Tenants Say: Checking!

Commercial space tenants now have between a couple of weeks and a few months to check whether their service charges for 2018 were correctly calculated.

As a rule, service charges are paid by tenants monthly as advance payments and settled when a calendar year has ended. Tenants should have received service charge statements for 2018 by now. Property managers usually deliver such statements by the end of the first quarter following the accounting year. Now is the time (between two weeks and three months, depending on lease provisions) in which tenants may communicate that they want to check the costs of a landlord’s services for which they pay service charges. After that time, property managers may deny them access to invoices, bills or subcontractor agreements.

You get what you’ve agreed to

The tenant’s liabilities under an office lease agreement include rent, service charges and reinvoiced utility charges. “When it comes to signing a contract, tenants usually focus on the first item and somewhat pay less attention to service charges – they are generally happy to know the amount of advance payments,” says Artur Sutor, Partner and Head of Office Department at Cresa Poland. “Service charges are, however, a heavy financial burden for tenants, averaging 20-25% of the base rent. What’s more, imprecise or unclear lease provisions may open doors to malpractice and such interpretation of vague provisions that will put the tenant at a disadvantage. That’s why in order to avoid the risk of running into high costs in the future, it’s best to make sure before you sign a contract that it clearly sets out what you as a tenant pay for and how costs will be charged.”

Precise provisions will protect tenants

How to protect yourself and what to take care of during lease negotiations? “First and foremost, the lease must state the exact percentage of the tenant’s leased premises in relation to a building’s total area. This information should be clearly set forth in a lease agreement and the landlord should present an easy to understand algorithm used to calculate the tenant’s share of the building’s area and add-on factor. Otherwise, the tenant runs the risk of paying more for his space than necessary and will pay for instance for the maintenance of technical premises,” says Łukasz Dreger, Senior Associate, Office Department, Cresa Poland. “The lease agreement should also specify a closed list of items classified as shared costs and settled as service charges. Tenants should also make sure that they pay for their building’s maintenance and running costs only, excluding capital expenses.”


According to advisors of Cresa Poland, service charges can be broken down into nine basic categories: property tax, perpetual usufruct, insurance, property management, technical services, cleaning of common areas, security and reception desk, and other services. As utilities make up as much as 37% of service charges, says Łukasz Dreger, the fairest way would be for the tenant to have separate electricity, water and heating meters mounted and to have utility costs reinvoiced monthly. Next year, in service charge statements for 2019, these items are likely to account for more than 40% of all additional costs, the highest proportion on record, due to the freeing up of the electricity market and the contracting of electricity supplies at stock exchange quotations.

After the first quarter

If a lease agreement contains all the required provisions brokered by experienced advisors, tenants will find it a lot easier now. “It is critical that a service charge statement is delivered in a clear and transparent form, preferably in at least two tables: one with shared costs for the entire building and the other with costs broken down according to the tenant’s share of the building area,” says Łukasz Dreger. “Unfortunately, procedures vary and tenants very often find service charge statements and calculation algorithms unclear.”

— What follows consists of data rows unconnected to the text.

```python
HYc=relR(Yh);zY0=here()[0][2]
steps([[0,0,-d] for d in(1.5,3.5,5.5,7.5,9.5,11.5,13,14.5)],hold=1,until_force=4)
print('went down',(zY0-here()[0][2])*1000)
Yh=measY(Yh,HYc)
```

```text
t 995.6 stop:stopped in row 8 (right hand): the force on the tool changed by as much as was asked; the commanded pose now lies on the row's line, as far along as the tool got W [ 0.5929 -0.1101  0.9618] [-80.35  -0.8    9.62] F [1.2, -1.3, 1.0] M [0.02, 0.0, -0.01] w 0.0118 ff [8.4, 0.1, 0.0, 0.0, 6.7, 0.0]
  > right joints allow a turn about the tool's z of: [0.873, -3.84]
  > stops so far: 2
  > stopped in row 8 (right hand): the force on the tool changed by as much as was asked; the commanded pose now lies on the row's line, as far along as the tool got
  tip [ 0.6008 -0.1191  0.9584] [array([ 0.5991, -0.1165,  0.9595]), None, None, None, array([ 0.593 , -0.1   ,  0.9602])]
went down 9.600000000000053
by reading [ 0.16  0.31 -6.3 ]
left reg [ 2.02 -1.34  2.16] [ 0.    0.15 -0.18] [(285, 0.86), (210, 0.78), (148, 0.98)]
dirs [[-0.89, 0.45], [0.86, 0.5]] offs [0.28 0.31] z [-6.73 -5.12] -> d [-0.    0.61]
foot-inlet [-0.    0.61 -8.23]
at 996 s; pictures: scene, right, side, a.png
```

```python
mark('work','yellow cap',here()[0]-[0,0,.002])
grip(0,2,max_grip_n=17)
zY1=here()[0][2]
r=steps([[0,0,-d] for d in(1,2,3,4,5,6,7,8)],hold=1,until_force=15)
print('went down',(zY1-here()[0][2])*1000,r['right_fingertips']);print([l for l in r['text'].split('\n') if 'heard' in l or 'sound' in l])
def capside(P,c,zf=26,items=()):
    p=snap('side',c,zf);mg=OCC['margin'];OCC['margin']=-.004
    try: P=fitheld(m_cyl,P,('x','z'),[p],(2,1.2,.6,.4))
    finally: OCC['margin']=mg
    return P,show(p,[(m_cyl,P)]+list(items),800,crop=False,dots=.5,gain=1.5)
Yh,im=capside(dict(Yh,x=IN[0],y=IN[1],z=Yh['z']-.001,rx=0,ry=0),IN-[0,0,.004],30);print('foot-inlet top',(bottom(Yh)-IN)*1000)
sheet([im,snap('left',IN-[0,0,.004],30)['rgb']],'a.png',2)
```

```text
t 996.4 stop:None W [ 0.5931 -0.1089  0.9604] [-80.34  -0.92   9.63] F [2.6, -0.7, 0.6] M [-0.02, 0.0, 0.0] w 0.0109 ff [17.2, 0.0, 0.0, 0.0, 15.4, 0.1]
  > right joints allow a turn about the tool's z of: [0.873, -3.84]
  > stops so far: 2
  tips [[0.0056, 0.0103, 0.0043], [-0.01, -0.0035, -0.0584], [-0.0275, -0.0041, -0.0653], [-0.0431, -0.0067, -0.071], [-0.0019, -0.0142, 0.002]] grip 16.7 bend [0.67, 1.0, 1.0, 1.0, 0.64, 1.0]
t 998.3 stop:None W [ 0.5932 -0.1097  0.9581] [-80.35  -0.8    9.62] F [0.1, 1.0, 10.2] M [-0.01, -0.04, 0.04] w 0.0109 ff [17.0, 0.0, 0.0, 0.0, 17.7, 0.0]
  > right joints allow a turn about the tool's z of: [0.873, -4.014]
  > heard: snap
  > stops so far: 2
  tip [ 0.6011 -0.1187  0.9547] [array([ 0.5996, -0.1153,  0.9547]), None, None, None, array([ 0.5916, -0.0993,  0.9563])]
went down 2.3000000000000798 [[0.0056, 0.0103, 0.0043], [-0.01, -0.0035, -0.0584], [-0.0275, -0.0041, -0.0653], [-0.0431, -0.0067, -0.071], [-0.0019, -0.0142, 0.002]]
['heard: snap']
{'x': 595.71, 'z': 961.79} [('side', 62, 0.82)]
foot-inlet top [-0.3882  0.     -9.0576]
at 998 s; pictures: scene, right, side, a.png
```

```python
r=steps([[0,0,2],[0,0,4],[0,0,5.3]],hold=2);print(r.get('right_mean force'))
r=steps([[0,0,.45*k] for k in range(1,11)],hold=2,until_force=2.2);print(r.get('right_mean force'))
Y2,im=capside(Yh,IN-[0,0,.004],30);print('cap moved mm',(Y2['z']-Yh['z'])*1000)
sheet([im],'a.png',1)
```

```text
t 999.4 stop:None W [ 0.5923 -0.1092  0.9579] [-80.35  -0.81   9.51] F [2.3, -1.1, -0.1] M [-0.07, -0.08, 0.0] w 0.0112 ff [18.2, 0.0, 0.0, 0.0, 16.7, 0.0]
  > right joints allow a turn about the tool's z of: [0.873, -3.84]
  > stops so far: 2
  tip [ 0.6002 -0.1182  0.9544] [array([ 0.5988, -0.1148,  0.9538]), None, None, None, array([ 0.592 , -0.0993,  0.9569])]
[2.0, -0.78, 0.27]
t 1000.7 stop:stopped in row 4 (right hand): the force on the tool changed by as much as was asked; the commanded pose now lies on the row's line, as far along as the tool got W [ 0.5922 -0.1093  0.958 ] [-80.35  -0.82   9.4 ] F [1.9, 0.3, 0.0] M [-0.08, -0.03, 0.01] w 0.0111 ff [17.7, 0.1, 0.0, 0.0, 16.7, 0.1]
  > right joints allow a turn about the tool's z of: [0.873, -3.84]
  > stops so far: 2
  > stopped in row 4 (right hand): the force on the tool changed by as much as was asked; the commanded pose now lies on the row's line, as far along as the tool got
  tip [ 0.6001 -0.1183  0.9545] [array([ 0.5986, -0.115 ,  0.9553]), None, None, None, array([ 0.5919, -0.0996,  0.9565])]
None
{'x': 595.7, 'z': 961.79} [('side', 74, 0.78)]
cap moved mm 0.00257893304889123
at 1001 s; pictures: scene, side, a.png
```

If a tenant decides to check such a statement, he will usually have between two weeks and three months in which to do it – depending on a lease agreement. To review the costs, the tenant will need to see all source invoices from utility suppliers and subcontractors, service agreements, a property tax return, a statement on the municipal waste disposal fee, and the most recent perpetual usufruct fee notice (if the land is not a freehold).

“Calculation of service charges is a very complex matter. A tenant who suspects that it hasn’t been done in line with the best practice should notify the property manager that he wants to check its accuracy. Although this can be done on one’s own, it could be quite a challenge without a proper experience in this business. Besides, solving disputes between suppliers and tenants may sometimes be problematic; and it’s worth remembering that parties to a lease agreement need to collaborate on a variety of levels for many years. That’s why it is a good idea to consider hiring real estate specialists to conduct a comprehensive audit of service charges. They have the relevant expertise and experience, and can replace the tenant in discussions with the landlord or property manager, which is particularly recommended in more complex matters,” concludes Łukasz Dreger.